Werkzeuge der Biotechnologie

Werkzeuge der Biotechnologie: Weizenkörner, Bakterienkulturen und eine Abbildung von DNA-Stücken, die Resistenzgene (z. B. gegen eine Pilzkrankheit) tragen. Bild: Wikimedia Commons

Die wichtigsten Beispiele für solche gentechnisch veränderten Kulturpflanzen sind Soja, Mais und Baumwolle. Sie sind entweder resistent gegen Schädlinge oder gegen Unkrautvertilgungsmittel, so dass das ganze Feld damit gespritzt werden kann, ohne die Nutzpflanze zu schädigen. Die entsprechenden Resistenzgene stammen aus Bakterien oder Pilzen. Im Fall der Schädlingsresistenz handelt es sich um das Gen für ein natürliches Insektengift aus dem Bakterium Bacillus thuringiensis (Bt); die entsprechenden Pflanzen sind deshalb als Bt-Mais und Bt-Baumwolle bekannt.
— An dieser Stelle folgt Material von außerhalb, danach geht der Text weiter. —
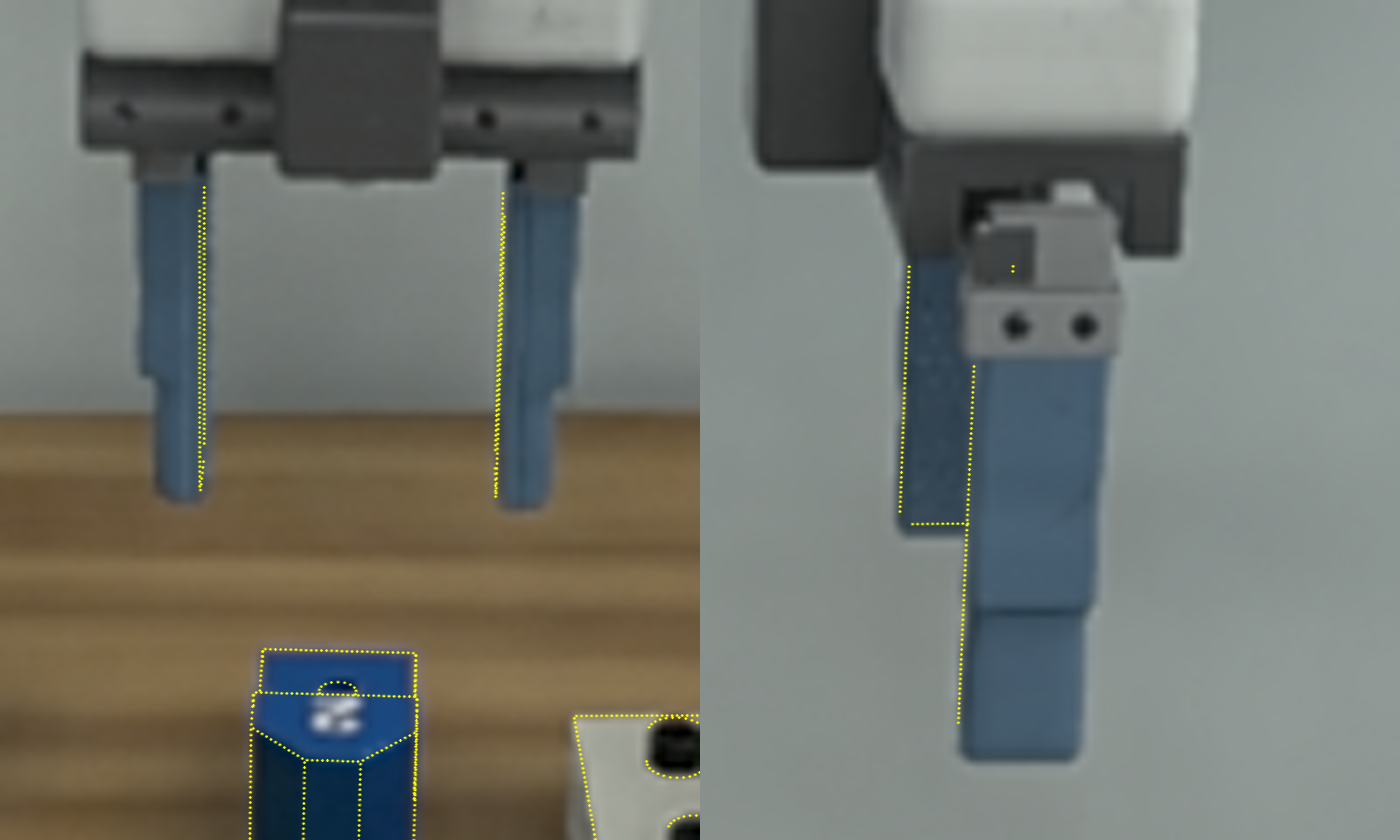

Neue Methoden, neue Definitionen

Gentechnik wird aber nicht nur genutzt, um artfremde Gene ins Erbgut einzuführen. Auch Gene derselben Art können neu miteinander kombiniert werden; man bringt also beispielsweise das Resistenzgen eines Wildapfels ins Erbgut eines Kulturapfels ein. Dieses Ergebnis hätte man theoretisch auch durch Kreuzung und Selektion der beiden Apfelsorten erhalten können, doch hätte dies viel länger gedauert. Den gentechnisch hergestellten Apfel mit dem zusätzlichen Apfel-Gen nennt man einen cisgenen Organismus (im Gegensatz zu einem transgenen Organismus, der artfremdes Erbmaterial enthält).

Transgen und cisgen

Transgen nennt man einen gentechnisch veränderten Organismus, dem Erbmaterial von einem artfremden Lebewesen eingesetzt wurde.
Cisgen wird ein Organismus genannt, in dessen Erbgut Gene von einem Organismus derselben Art eingebracht wurden.
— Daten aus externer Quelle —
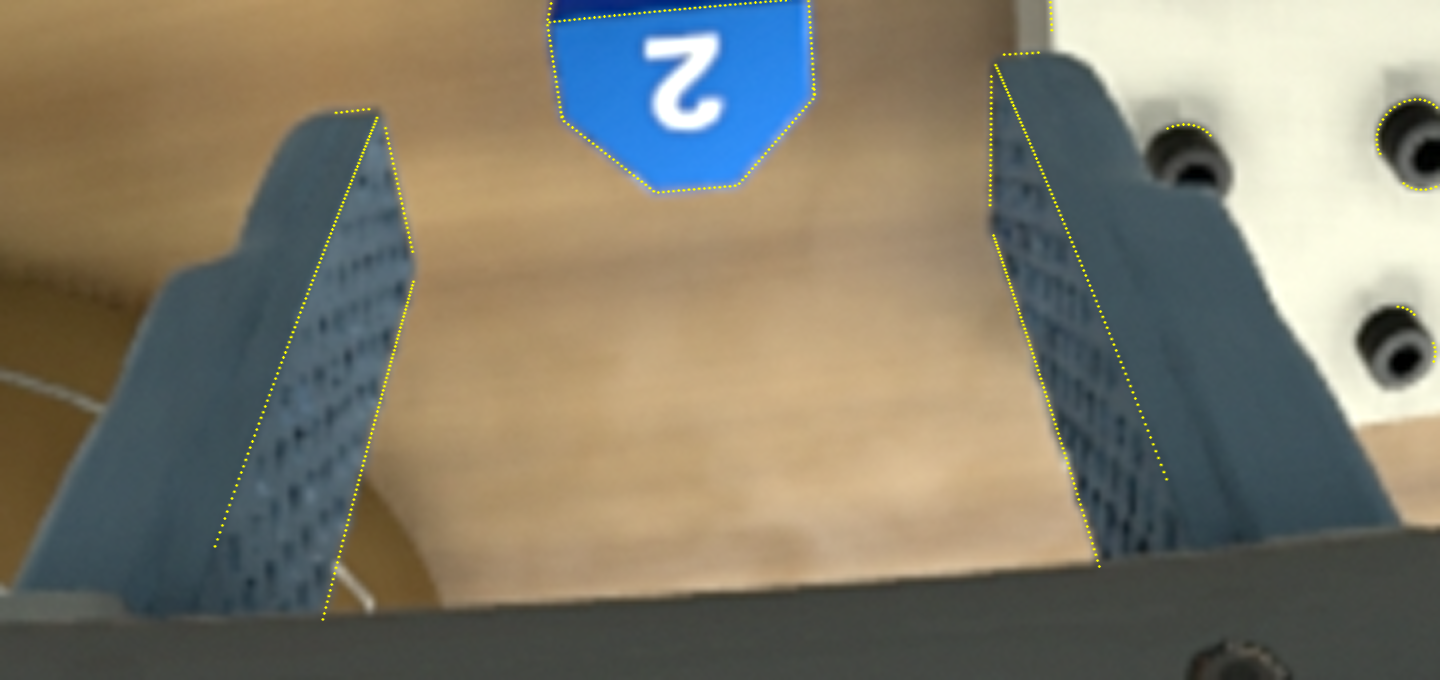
Aber wie unterscheidet man dann eine cisgene Pflanze von einer traditionellen Züchtung? Genau das ist eine der Fragen, mit denen man sich bei der Bewertung der Gentechnologie befasst. Denn wenn heute von Gentechnologie gesprochen wird, umfasst dies eine ganze Reihe von Techniken und Methoden mit unterschiedlichen Zielsetzungen – und es sind nicht mehr unbedingt dieselben wie vor dreissig Jahren.